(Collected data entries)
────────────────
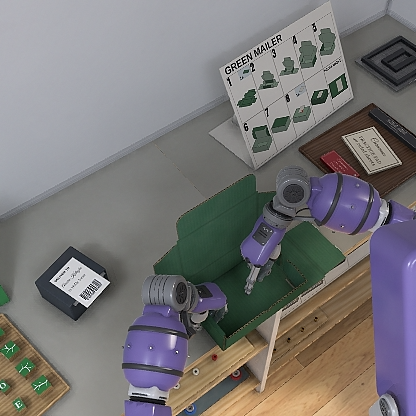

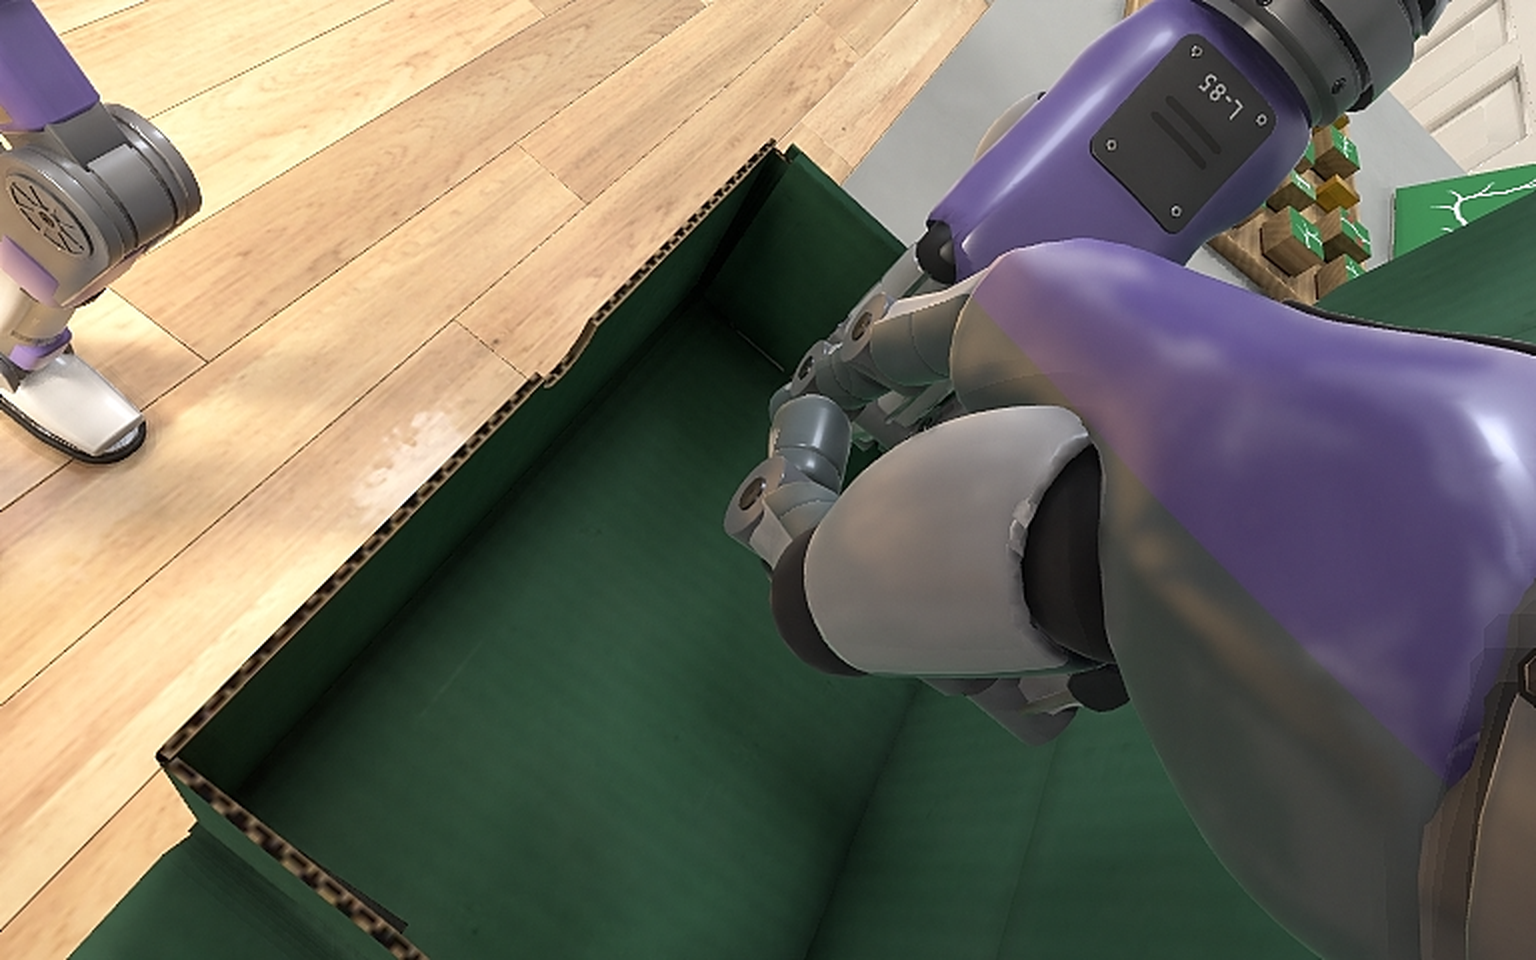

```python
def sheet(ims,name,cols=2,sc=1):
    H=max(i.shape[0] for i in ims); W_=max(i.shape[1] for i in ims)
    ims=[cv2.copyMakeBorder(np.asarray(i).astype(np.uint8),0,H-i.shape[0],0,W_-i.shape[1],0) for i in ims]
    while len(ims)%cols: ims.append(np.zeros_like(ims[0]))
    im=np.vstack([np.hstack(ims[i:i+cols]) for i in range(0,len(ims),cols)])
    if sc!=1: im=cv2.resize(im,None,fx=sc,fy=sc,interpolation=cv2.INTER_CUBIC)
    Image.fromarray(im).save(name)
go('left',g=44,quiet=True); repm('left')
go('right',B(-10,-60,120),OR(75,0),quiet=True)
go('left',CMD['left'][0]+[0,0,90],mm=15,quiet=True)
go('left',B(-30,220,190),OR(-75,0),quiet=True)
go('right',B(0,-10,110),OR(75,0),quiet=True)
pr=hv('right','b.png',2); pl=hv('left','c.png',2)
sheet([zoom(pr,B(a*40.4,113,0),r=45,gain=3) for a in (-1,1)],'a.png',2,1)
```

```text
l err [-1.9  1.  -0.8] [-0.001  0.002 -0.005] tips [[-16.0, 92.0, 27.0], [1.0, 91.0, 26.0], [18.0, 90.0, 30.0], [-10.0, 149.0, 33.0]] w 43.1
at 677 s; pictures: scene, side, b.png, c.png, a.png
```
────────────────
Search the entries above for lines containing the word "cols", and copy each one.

def sheet(ims,name,cols=2,sc=1):
    while len(ims)%cols: ims.append(np.zeros_like(ims[0]))
    im=np.vstack([np.hstack(ims[i:i+cols]) for i in range(0,len(ims),cols)])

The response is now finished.